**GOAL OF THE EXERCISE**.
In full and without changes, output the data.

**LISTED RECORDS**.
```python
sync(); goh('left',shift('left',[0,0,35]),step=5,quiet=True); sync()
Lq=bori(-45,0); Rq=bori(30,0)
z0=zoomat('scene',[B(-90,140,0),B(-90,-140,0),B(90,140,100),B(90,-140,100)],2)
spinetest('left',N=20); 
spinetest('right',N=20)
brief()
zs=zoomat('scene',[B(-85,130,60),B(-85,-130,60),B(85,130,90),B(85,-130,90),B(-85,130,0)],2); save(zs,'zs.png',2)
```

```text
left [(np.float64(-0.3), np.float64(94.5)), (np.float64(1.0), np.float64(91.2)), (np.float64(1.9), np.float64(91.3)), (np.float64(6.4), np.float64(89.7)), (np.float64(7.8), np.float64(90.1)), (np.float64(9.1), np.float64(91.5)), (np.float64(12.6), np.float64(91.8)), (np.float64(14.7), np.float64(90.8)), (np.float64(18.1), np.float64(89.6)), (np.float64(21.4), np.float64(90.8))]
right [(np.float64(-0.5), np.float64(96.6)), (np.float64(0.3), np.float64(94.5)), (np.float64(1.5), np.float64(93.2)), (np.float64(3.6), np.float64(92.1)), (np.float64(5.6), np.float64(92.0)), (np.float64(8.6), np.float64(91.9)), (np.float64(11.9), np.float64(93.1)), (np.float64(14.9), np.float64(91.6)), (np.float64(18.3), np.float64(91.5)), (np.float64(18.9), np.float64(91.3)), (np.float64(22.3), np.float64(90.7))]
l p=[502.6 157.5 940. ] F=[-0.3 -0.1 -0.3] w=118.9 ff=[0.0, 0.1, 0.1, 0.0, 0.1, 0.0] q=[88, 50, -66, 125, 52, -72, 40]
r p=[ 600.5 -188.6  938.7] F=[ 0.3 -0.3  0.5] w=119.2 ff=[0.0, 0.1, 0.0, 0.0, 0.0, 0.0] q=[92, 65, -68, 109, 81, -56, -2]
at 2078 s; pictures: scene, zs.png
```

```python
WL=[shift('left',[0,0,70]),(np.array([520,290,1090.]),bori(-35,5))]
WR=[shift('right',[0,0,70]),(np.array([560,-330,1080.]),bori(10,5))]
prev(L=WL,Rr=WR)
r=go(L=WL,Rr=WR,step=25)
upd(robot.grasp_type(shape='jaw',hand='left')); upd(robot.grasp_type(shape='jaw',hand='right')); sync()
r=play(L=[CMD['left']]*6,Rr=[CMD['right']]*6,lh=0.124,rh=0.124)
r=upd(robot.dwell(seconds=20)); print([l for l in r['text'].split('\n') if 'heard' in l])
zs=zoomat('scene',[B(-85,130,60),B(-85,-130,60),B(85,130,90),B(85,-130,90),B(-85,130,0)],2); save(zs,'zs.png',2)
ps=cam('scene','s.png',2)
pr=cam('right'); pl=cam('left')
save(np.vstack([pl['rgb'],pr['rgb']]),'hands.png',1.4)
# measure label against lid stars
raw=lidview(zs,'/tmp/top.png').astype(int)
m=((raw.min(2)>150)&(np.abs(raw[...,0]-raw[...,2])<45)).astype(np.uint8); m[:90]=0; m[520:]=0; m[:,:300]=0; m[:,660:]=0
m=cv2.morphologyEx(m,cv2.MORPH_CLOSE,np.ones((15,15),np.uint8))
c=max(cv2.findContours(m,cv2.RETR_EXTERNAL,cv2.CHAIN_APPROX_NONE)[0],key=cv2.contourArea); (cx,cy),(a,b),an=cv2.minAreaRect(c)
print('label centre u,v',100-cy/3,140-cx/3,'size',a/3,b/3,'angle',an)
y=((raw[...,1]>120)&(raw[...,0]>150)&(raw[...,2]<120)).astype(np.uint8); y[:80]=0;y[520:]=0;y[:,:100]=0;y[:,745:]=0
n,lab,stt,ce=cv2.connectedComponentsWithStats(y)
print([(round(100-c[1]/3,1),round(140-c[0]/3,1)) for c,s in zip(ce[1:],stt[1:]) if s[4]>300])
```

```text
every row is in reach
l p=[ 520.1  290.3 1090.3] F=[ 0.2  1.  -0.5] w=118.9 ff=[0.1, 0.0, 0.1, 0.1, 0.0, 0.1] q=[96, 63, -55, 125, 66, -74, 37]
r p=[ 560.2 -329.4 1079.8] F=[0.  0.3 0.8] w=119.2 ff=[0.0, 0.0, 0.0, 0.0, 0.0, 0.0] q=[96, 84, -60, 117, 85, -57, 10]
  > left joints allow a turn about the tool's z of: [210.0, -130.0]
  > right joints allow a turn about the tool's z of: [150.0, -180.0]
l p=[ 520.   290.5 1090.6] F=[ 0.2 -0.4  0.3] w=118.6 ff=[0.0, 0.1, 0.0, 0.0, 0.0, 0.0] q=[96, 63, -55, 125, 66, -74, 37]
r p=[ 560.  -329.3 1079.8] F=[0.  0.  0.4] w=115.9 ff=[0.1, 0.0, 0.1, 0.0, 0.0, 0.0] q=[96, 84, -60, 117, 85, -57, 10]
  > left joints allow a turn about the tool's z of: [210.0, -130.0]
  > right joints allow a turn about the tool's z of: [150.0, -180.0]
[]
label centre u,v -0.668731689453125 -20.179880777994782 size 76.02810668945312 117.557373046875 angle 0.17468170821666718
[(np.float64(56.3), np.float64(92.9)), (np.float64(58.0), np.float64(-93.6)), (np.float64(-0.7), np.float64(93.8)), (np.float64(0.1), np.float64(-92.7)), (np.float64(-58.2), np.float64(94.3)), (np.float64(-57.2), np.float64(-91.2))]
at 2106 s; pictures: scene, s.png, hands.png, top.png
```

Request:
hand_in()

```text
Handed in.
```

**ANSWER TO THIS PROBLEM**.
```python
sync(); goh('left',shift('left',[0,0,35]),step=5,quiet=True); sync()
Lq=bori(-45,0); Rq=bori(30,0)
z0=zoomat('scene',[B(-90,140,0),B(-90,-140,0),B(90,140,100),B(90,-140,100)],2)
spinetest('left',N=20); 
spinetest('right',N=20)
brief()
zs=zoomat('scene',[B(-85,130,60),B(-85,-130,60),B(85,130,90),B(85,-130,90),B(-85,130,0)],2); save(zs,'zs.png',2)
```

```text
left [(np.float64(-0.3), np.float64(94.5)), (np.float64(1.0), np.float64(91.2)), (np.float64(1.9), np.float64(91.3)), (np.float64(6.4), np.float64(89.7)), (np.float64(7.8), np.float64(90.1)), (np.float64(9.1), np.float64(91.5)), (np.float64(12.6), np.float64(91.8)), (np.float64(14.7), np.float64(90.8)), (np.float64(18.1), np.float64(89.6)), (np.float64(21.4), np.float64(90.8))]
right [(np.float64(-0.5), np.float64(96.6)), (np.float64(0.3), np.float64(94.5)), (np.float64(1.5), np.float64(93.2)), (np.float64(3.6), np.float64(92.1)), (np.float64(5.6), np.float64(92.0)), (np.float64(8.6), np.float64(91.9)), (np.float64(11.9), np.float64(93.1)), (np.float64(14.9), np.float64(91.6)), (np.float64(18.3), np.float64(91.5)), (np.float64(18.9), np.float64(91.3)), (np.float64(22.3), np.float64(90.7))]
l p=[502.6 157.5 940. ] F=[-0.3 -0.1 -0.3] w=118.9 ff=[0.0, 0.1, 0.1, 0.0, 0.1, 0.0] q=[88, 50, -66, 125, 52, -72, 40]
r p=[ 600.5 -188.6  938.7] F=[ 0.3 -0.3  0.5] w=119.2 ff=[0.0, 0.1, 0.0, 0.0, 0.0, 0.0] q=[92, 65, -68, 109, 81, -56, -2]
at 2078 s; pictures: scene, zs.png
```

```python
WL=[shift('left',[0,0,70]),(np.array([520,290,1090.]),bori(-35,5))]
WR=[shift('right',[0,0,70]),(np.array([560,-330,1080.]),bori(10,5))]
prev(L=WL,Rr=WR)
r=go(L=WL,Rr=WR,step=25)
upd(robot.grasp_type(shape='jaw',hand='left')); upd(robot.grasp_type(shape='jaw',hand='right')); sync()
r=play(L=[CMD['left']]*6,Rr=[CMD['right']]*6,lh=0.124,rh=0.124)
r=upd(robot.dwell(seconds=20)); print([l for l in r['text'].split('\n') if 'heard' in l])
zs=zoomat('scene',[B(-85,130,60),B(-85,-130,60),B(85,130,90),B(85,-130,90),B(-85,130,0)],2); save(zs,'zs.png',2)
ps=cam('scene','s.png',2)
pr=cam('right'); pl=cam('left')
save(np.vstack([pl['rgb'],pr['rgb']]),'hands.png',1.4)
# measure label against lid stars
raw=lidview(zs,'/tmp/top.png').astype(int)
m=((raw.min(2)>150)&(np.abs(raw[...,0]-raw[...,2])<45)).astype(np.uint8); m[:90]=0; m[520:]=0; m[:,:300]=0; m[:,660:]=0
m=cv2.morphologyEx(m,cv2.MORPH_CLOSE,np.ones((15,15),np.uint8))
c=max(cv2.findContours(m,cv2.RETR_EXTERNAL,cv2.CHAIN_APPROX_NONE)[0],key=cv2.contourArea); (cx,cy),(a,b),an=cv2.minAreaRect(c)
print('label centre u,v',100-cy/3,140-cx/3,'size',a/3,b/3,'angle',an)
y=((raw[...,1]>120)&(raw[...,0]>150)&(raw[...,2]<120)).astype(np.uint8); y[:80]=0;y[520:]=0;y[:,:100]=0;y[:,745:]=0
n,lab,stt,ce=cv2.connectedComponentsWithStats(y)
print([(round(100-c[1]/3,1),round(140-c[0]/3,1)) for c,s in zip(ce[1:],stt[1:]) if s[4]>300])
```

```text
every row is in reach
l p=[ 520.1  290.3 1090.3] F=[ 0.2  1.  -0.5] w=118.9 ff=[0.1, 0.0, 0.1, 0.1, 0.0, 0.1] q=[96, 63, -55, 125, 66, -74, 37]
r p=[ 560.2 -329.4 1079.8] F=[0.  0.3 0.8] w=119.2 ff=[0.0, 0.0, 0.0, 0.0, 0.0, 0.0] q=[96, 84, -60, 117, 85, -57, 10]
  > left joints allow a turn about the tool's z of: [210.0, -130.0]
  > right joints allow a turn about the tool's z of: [150.0, -180.0]
l p=[ 520.   290.5 1090.6] F=[ 0.2 -0.4  0.3] w=118.6 ff=[0.0, 0.1, 0.0, 0.0, 0.0, 0.0] q=[96, 63, -55, 125, 66, -74, 37]
r p=[ 560.  -329.3 1079.8] F=[0.  0.  0.4] w=115.9 ff=[0.1, 0.0, 0.1, 0.0, 0.0, 0.0] q=[96, 84, -60, 117, 85, -57, 10]
  > left joints allow a turn about the tool's z of: [210.0, -130.0]
  > right joints allow a turn about the tool's z of: [150.0, -180.0]
[]
label centre u,v -0.668731689453125 -20.179880777994782 size 76.02810668945312 117.557373046875 angle 0.17468170821666718
[(np.float64(56.3), np.float64(92.9)), (np.float64(58.0), np.float64(-93.6)), (np.float64(-0.7), np.float64(93.8)), (np.float64(0.1), np.float64(-92.7)), (np.float64(-58.2), np.float64(94.3)), (np.float64(-57.2), np.float64(-91.2))]
at 2106 s; pictures: scene, s.png, hands.png, top.png
```

Request:
hand_in()

```text
Handed in.
```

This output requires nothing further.